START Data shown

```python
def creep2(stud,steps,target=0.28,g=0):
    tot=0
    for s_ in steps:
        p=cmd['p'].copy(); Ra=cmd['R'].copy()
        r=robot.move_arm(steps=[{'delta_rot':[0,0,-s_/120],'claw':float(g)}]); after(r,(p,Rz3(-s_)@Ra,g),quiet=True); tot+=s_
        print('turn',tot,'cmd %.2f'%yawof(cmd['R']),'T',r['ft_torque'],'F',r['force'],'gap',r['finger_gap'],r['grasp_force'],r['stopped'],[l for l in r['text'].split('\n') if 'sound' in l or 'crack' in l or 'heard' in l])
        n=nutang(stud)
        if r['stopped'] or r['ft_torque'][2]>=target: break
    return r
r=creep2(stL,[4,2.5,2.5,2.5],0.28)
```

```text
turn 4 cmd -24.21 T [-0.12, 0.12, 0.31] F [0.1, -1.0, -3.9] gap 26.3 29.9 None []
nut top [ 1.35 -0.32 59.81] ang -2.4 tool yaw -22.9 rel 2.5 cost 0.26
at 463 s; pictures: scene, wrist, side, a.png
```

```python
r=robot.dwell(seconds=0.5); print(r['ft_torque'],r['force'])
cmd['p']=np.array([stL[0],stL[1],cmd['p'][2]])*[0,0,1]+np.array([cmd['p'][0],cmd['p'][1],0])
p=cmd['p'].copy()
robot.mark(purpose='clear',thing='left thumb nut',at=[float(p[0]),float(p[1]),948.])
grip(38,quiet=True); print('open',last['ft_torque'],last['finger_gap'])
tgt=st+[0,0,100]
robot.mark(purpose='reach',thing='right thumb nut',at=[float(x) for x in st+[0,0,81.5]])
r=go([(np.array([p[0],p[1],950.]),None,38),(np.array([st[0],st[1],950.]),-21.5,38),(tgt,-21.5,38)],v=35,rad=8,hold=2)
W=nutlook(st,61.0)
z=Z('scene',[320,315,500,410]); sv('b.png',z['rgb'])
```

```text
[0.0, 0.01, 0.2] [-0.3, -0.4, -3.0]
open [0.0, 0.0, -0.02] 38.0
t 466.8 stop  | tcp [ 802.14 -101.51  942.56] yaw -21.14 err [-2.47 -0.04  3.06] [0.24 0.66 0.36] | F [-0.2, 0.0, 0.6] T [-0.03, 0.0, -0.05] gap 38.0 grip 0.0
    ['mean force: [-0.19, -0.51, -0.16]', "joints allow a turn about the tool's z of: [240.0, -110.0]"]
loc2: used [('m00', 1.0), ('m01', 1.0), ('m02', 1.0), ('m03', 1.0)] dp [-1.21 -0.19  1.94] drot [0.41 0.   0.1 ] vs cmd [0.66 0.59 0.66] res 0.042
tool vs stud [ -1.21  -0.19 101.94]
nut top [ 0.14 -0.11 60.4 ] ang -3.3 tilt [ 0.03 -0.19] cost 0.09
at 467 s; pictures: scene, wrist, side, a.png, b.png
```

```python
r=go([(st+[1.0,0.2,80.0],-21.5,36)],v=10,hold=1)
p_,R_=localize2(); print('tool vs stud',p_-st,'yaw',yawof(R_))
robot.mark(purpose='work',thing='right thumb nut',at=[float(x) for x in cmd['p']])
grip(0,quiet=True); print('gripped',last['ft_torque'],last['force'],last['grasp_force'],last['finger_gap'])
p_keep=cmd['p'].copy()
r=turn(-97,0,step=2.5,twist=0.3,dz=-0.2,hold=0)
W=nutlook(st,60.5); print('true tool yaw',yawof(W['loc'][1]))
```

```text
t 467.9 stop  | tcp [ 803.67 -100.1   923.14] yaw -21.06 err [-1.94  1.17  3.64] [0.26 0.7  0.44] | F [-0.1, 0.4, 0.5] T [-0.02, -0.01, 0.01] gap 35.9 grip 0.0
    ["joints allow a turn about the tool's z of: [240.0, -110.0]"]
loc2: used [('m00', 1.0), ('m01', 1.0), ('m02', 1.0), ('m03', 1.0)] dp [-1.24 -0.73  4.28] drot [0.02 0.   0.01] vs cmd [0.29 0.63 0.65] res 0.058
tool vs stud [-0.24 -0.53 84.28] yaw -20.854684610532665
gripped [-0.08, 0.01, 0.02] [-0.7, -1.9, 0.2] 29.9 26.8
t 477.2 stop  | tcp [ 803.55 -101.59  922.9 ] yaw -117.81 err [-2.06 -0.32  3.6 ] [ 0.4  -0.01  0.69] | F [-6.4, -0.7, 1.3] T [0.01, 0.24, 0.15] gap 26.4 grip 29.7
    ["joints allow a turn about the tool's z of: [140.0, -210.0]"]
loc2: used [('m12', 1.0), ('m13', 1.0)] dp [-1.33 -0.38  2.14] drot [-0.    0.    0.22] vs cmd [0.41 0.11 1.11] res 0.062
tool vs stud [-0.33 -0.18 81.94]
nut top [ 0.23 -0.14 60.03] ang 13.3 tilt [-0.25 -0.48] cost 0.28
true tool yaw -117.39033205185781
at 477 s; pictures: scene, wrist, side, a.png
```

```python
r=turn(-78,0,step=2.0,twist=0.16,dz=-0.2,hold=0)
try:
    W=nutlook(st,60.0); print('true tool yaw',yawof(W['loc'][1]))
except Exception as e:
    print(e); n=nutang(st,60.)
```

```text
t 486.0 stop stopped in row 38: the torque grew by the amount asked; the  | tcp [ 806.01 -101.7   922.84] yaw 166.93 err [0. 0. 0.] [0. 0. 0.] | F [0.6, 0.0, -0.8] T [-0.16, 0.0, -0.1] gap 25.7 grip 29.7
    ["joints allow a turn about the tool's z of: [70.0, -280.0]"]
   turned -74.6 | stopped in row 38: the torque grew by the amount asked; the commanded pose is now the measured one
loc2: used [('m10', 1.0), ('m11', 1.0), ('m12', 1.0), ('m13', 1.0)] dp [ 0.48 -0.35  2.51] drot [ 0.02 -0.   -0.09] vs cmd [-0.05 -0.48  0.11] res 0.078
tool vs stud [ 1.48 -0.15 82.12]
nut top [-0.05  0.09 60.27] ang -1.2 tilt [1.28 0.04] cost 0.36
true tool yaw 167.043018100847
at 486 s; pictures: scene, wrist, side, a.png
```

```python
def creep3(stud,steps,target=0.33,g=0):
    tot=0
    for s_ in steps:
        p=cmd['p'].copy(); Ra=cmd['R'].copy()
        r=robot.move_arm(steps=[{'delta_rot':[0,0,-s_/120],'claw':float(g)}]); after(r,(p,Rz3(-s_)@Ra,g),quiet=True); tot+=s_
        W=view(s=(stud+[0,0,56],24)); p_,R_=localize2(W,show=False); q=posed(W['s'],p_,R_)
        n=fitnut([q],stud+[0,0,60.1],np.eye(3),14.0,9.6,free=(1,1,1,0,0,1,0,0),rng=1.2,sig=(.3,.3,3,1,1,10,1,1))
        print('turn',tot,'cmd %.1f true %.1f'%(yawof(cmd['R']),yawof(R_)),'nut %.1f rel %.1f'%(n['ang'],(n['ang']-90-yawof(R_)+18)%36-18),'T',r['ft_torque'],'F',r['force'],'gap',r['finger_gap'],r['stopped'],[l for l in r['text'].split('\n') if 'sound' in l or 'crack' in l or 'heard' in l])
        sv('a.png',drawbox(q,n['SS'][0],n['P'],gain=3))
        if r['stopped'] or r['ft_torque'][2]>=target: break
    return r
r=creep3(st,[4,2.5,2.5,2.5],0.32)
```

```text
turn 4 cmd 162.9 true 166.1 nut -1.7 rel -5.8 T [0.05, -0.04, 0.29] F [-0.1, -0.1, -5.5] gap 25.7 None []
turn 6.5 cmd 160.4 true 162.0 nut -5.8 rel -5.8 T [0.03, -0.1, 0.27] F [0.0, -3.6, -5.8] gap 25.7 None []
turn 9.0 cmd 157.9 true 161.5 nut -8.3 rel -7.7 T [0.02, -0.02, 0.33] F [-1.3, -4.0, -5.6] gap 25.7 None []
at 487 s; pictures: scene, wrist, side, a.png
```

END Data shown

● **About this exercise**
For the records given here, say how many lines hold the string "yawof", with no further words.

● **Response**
5